En 2019, seuls huit bébés connus atteints d’iniencéphalie ont survécu à long terme. Quatre de ces patients ont nécessité un traitement chirurgical et ont obtenu des résultats positifs.
Prévention
L’acide folique peut-il prévenir l’iniencéphalie ?
La principale chose que vous pouvez faire pour prévenir les anomalies du tube neural, y compris l’iniencéphalie, est de prendre de l’acide folique avant et pendant la grossesse. L’acide folique est une vitamine B que votre corps utilise pour fabriquer de nouvelles cellules.
Les chercheurs ont découvert que 400 microgrammes d’acide folique par jour peuvent réduire de 70 % les anomalies du tube neural. Les femmes en âge de procréer devraient prendre cette quantité d’acide folique quotidiennement car :
- De nombreuses grossesses sont inattendues.
- Les anomalies du tube neural surviennent avant même que la plupart des gens sachent qu’ils sont enceintes.
Si vous êtes en âge de procréer, parlez de l’acide folique à votre médecin.

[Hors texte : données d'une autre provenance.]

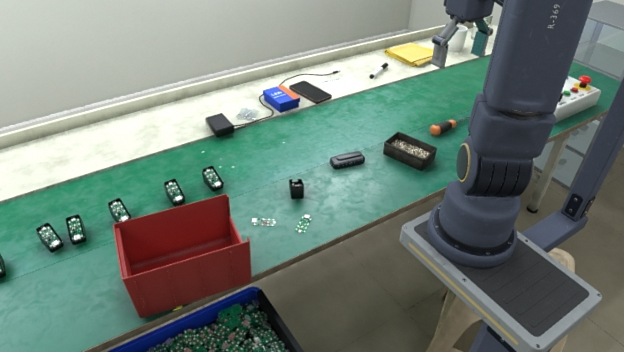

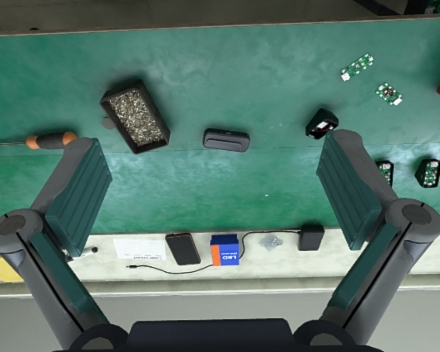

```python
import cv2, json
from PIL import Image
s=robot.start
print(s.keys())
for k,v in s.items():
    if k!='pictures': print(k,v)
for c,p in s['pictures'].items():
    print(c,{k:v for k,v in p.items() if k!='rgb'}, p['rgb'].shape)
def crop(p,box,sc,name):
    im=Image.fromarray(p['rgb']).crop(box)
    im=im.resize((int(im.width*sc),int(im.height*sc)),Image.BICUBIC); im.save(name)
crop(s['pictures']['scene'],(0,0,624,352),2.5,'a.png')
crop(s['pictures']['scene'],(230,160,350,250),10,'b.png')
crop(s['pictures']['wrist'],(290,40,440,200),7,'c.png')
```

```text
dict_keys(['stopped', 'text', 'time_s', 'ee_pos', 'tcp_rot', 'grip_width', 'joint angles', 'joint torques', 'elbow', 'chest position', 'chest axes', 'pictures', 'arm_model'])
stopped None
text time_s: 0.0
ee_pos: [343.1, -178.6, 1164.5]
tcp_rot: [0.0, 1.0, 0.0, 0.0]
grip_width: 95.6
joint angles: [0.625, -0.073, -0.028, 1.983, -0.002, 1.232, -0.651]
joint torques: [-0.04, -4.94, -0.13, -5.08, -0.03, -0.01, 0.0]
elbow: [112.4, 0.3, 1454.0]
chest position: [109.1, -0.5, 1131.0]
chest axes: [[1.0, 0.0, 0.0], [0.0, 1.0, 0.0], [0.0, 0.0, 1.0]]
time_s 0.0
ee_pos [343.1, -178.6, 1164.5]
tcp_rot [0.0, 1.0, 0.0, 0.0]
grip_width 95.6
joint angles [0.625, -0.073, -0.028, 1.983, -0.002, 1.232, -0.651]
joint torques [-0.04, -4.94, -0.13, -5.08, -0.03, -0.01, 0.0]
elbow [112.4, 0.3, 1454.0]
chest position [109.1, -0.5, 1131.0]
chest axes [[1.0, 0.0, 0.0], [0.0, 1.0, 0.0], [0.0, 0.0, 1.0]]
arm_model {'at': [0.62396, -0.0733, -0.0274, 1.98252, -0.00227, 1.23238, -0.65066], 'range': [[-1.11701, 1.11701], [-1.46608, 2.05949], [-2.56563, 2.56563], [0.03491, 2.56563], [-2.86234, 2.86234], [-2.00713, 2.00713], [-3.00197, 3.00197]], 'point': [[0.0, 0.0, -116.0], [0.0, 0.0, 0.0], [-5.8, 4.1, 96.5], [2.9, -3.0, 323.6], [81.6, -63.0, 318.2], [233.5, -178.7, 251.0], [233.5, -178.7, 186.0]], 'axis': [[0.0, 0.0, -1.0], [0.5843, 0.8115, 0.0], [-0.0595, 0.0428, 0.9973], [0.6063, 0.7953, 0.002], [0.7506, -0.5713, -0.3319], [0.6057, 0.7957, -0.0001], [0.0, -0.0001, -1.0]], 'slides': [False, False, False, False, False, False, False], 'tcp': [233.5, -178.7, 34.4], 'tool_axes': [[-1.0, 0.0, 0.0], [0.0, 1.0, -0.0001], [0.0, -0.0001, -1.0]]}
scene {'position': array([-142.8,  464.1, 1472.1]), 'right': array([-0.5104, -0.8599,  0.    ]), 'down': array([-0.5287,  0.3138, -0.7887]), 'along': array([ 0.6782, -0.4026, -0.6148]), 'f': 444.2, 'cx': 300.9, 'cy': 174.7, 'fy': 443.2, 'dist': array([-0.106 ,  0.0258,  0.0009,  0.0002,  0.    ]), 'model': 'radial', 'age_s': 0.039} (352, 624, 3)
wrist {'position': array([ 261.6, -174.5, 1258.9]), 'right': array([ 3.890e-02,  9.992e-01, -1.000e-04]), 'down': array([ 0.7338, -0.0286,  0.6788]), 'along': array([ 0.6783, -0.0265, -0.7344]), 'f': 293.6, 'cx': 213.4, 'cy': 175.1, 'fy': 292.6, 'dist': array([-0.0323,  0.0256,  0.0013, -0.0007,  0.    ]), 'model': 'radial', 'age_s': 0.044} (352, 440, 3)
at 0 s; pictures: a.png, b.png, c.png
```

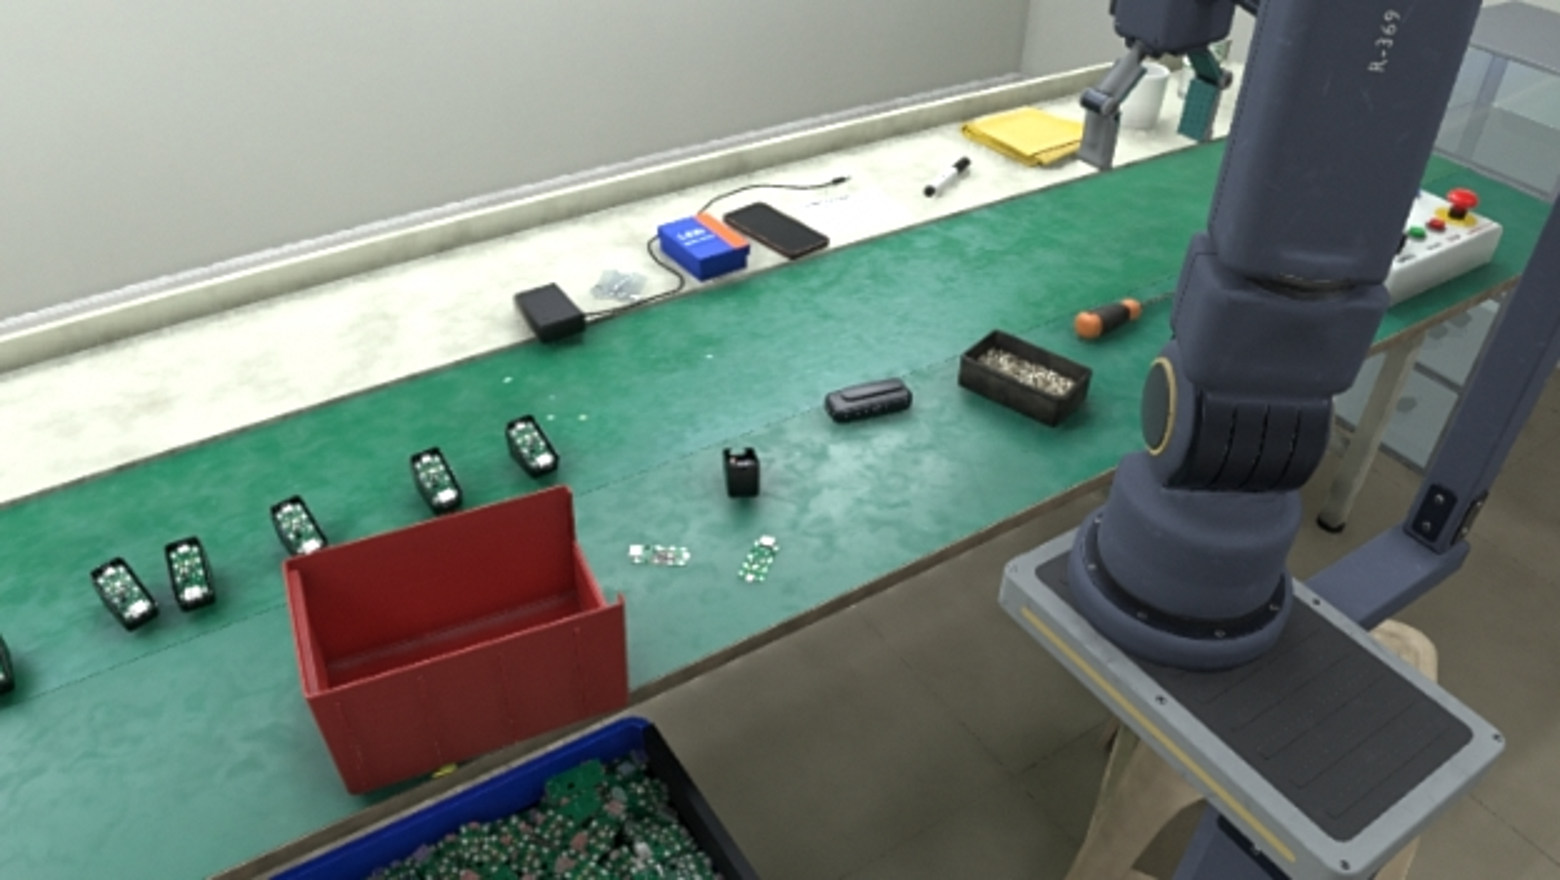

Si vous prévoyez une grossesse, demandez à votre prestataire de vous prescrire une vitamine prénatale spécialement formulée contenant de l’acide folique.
Les personnes qui ont eu un enfant atteint d’une anomalie du tube neural et qui envisagent une autre grossesse ont besoin de plus d’acide folique. Les Centers for Disease Control and Prevention (CDC) des États-Unis recommandent 400 microgrammes d’acide folique un mois avant de tomber enceinte pendant les trois premiers mois de la grossesse. Prendre des niveaux élevés d’acide folique peut être nocif. Consultez votre fournisseur avant d’augmenter votre acide folique.
Que puis-je faire d’autre pour réduire le risque d’iniencéphalie ?
Vous pouvez également réduire le risque d’iniencéphalie en :
- Éviter certains médicaments liés à des anomalies du tube neural.
- Éliminer la consommation d’alcool.
- Maintenir un poids sain pour vous.
- Gérer le diabète.
- Arrêter de fumer.
Vivre avec
Comment planifier une grossesse en santé ?
Pendant vos années de procréation, vous devez prendre 400 microgrammes d’acide folique chaque jour, même si vous n’essayez pas de tomber enceinte. Près de la moitié des grossesses ne sont pas planifiées. L’acide folique peut prévenir les anomalies du tube neural, notamment l’iniencéphalie, qui surviennent avant que la plupart des gens sachent qu’elles sont enceintes.
Les personnes qui planifient une grossesse devraient prendre rendez-vous avec leur professionnel de la santé pour des conseils préconceptionnels. Lors de cette visite, votre prestataire examinera tous vos facteurs de risque et recommandera des mesures que vous pouvez prendre pour une grossesse en bonne santé.
Un message de Gesundmd
Les anomalies du tube neural, y compris l’iniencéphalie, ne sont pas toujours évitables. La meilleure chose que vous puissiez faire est d’adopter un mode de vie sain et de vous assurer de consommer suffisamment d’acide folique. Les femmes en âge de procréer devraient prendre au moins 400 microgrammes d’acide folique par jour. Si vous envisagez de devenir enceinte ou si vous avez eu un enfant présentant une anomalie du tube neural, parlez-en à votre prestataire. Ensemble, vous pouvez vous assurer de consommer suffisamment d’acide folique et de rester en bonne santé.